Ronald Fleming, PharmD
Fleming’s research area is oncology and provides expertise in the pharmaceutical industry.
John Edgar French, PhD
French is involved in research collaborations with DPET in the area of toxicology.
Giulia Ghibellini, PhD
Ghibellini is the director of clinical pharmacology at Teva Pharmaceuticals. Her research expertise is in the fields of pharmacokinetics and clinical pharmacology.
Natalia Gonzalez, MD
Gonzalez is involved in research in the area of neurology and clinical drug development.
Allison H. Harrell, PhD
Harrell is a geneticist at National Toxicology Program (NIH/NIEHS). Her area of research covers toxicology and drug-induced liver injury.
Alan Higgins, PhD
Higgins, of Baskerville Consulting, is an expert in the field of preclinical drug development.
Howard L. McLeod, PharmD
McLeod’s research is focused on pharmacogenomics and individualized therapy.
Alison A. Motsinger-Reif, PhD
Motsinger-Reif’s research at the North Carolina State University is focused on pharmacogenetics and bioinformatics.
Jai Narendra Patel, PharmD
At the Carolina HealthCare System’s Levine Cancer Institute, Patel is involved in preclinical drug development research.
Kenneth Phares, PhD
Phares has extensive experience in the pharmaceutical industry, specifically in the areas of preformulation, formulation development, and bioanalytical method development.
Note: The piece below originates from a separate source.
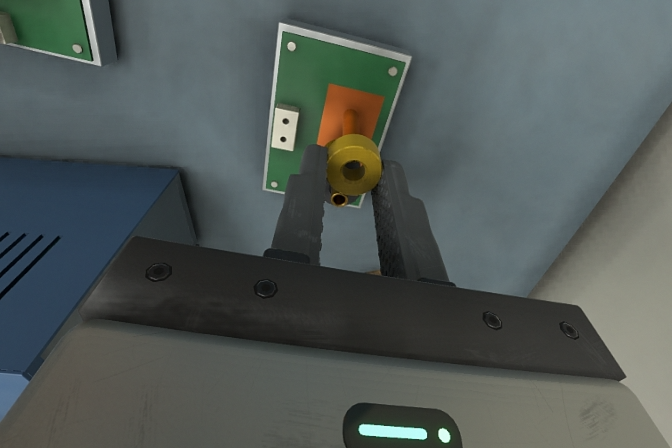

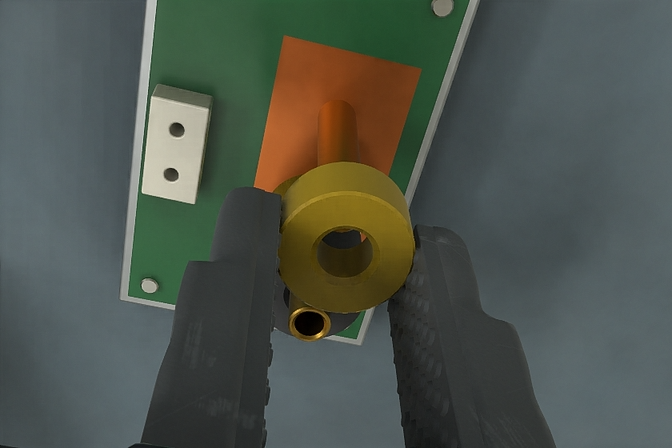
Matthew Tyler Pletcher, PhD
Pletcher is the head of Rare Disease Discovery at Roche. His research is focused on genetics and pharmacogenomics.
Bob Powell, PharmD
Powell is a clinical pharmacologist who is interested in developing better dosing strategies in emerging markets with the goal of making drugs safer and more effective.
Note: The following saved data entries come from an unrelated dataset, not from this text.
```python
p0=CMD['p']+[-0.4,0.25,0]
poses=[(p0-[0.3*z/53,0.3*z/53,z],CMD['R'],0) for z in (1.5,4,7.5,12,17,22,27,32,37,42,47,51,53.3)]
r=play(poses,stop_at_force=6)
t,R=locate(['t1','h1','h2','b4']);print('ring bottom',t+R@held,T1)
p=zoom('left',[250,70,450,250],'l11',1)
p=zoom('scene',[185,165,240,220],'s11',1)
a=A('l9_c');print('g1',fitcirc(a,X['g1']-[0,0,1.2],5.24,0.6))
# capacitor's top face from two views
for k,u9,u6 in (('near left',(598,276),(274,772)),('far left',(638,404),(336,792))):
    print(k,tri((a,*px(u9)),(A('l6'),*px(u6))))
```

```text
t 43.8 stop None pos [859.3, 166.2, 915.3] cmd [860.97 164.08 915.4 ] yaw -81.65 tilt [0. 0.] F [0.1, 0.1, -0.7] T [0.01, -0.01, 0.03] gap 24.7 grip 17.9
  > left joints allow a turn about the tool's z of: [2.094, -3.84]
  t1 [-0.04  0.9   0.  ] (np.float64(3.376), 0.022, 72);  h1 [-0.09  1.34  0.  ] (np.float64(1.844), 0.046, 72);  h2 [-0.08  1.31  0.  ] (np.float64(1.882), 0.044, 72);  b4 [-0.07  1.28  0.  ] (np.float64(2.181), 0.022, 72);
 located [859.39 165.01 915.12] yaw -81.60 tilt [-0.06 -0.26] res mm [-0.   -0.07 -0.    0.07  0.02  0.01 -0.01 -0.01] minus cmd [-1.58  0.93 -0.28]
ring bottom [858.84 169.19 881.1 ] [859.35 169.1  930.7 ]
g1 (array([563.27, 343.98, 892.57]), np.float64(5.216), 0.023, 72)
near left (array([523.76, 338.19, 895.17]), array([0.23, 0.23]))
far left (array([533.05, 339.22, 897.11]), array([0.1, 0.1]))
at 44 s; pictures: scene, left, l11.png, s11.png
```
Virginia Schmith, PhD, FCP
Schmith has extensive research experience in clinical pharmacology and pharmacometrics.
Todd Schwartz, DrPH
Schwartz is a research associate professor of biostatistics at the UNC Gillings School of Global Public Health.
Russell Thomas, PhD
Thomas is the director for the EPA’s National Center for Computational Toxicology. His research is focused on genomic biology and bioinformatics.
Daniel Weiner, PhD
Weiner’s expertise is in the field of pharmacometrics and pharmaceutical biostatistics.
Maciej Jan Zamek-Gilszczynski, PhD
Zamek-Gilszczynski is a scientific director at GlaxoSmithKline. His research focuses on preclinical drug development.
Zhiynag Zhao, PhD
Zhao is the Chief Scientific Officer at Alliance Pharma. His area of research is pharmacokinetics and drug metabolism.
James Heyward Hull, Pharm.D., M.S., is a professor emeritus with the Division of Pharmacotherapy and Experimental Therapeutics. He has expertise in design of clinical drug trials, optimization of study efficiency through better design & analysis strategies and techniques for analysis of concentration-response data.